Cette question n’est pas un jugement, encore moins une condamnation. Elle est le moyen par lequel  nous accédons à un degré supérieur d’humanité en intégrant notre environnement dans notre équation personnelle en n’étant plus le point de référence. Il ne s’agit plus de se considérer comme le centre à partir duquel le reste de l’univers est pensé. Le centre du jardin, je peux toujours y trouver ce qui me nourrira, je peux même essayer de m’y réfugier, ce n’est pas moi ? Je ne suis pas le centre du jardin, je ne suis pas le centre du monde. Je ne suis pas le point de référence.

Nous devenons un être moral à partir de ce moment où nous nous savons intégrés dans un vaste réseau de relations dont nous ne sommes pas le centre de gravité. La question de Dieu n’est pas à prendre sous l’angle du reproche parce que Dieu serait l’instance qui nous reprocherait de ne pas être là où nous devons être.
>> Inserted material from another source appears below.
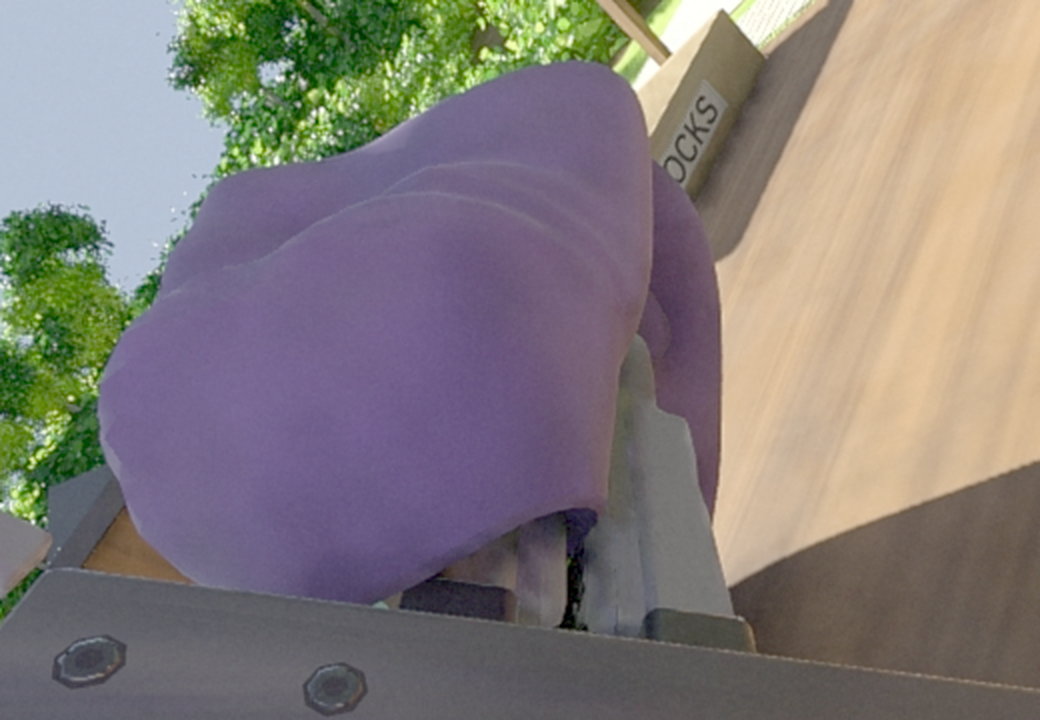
Dieu désigne ce qui nous rend capables de nous décentrer de nous-mêmes pour ouvrir les yeux sur notre situation réelle au sein du monde réel, de manière à ce que nous puissions ensuite nous orienter et trouver notre chemin pour la suite des événements.

C’est ainsi que nous pouvons comprendre les paroles de Dieu au moment où Adam et la femme vont entrer dans l’histoire de leur propre vie : ce sont des paroles qui disent ce qui se passe dans la vie réelle, dans la vie avec les autres pour préparer chacun à ce qui peut arriver. Ainsi, il faut dire aux plus jeunes d’entre nous que la vie est difficile, sinon ils seront désemparés quand ils rencontreront des difficultés. Et cela doit s’accompagner de la promesse d’un bonheur possible, d’une grâce toujours permise, mais pas sans quelques difficultés à affronter, pas sans quelques responsabilités à assumer, pas sans quelques moments où nous aurons honte, effectivement, parce que nous ne sommes pas toujours à la hauteur des enjeux – et cela n’est pas reproché par Dieu dans le texte, cela est assumé pour que la femme et Adam puissent faire quelque chose de leur situation et reprendre la route de leur existence. Dieu ne punit pas. Dieu prépare l’humain à emprunter son propre chemin en toute connaissance de cause. Dieu sort Adam et la femme des ténèbres de l’inconnaissance pour qu’ils puissent trouver un peu de lumière et ne pas buter contre tous les obstacles de la vie. Dieu est ce qui nous incite à ouvrir les yeux pour ne pas vivre dans un monde rêvé, mais pour vivre nos rêves dans le monde réel.

Amen

2 commentaires

  1. Bref Dieu s’est débarrassé de ses Tanguy. 😋
    Mais il n’est pas content ce Dieu-là. Il maudit dans la suite le serpent, maudit la femme qui enfantera dans la douleur et maudit l’homme qui devra travailler (du latin trepalium qui est un instrument de torture) et de peur qu’il devienne éternel, lui interdit l’entrée de l’Eden. Mais je ne vois pas non plus dans ce récit une faute qui demande le sacrifice (répété) d’un homme par la torture sur un autre instrument dont les romains rafollaient : la croix.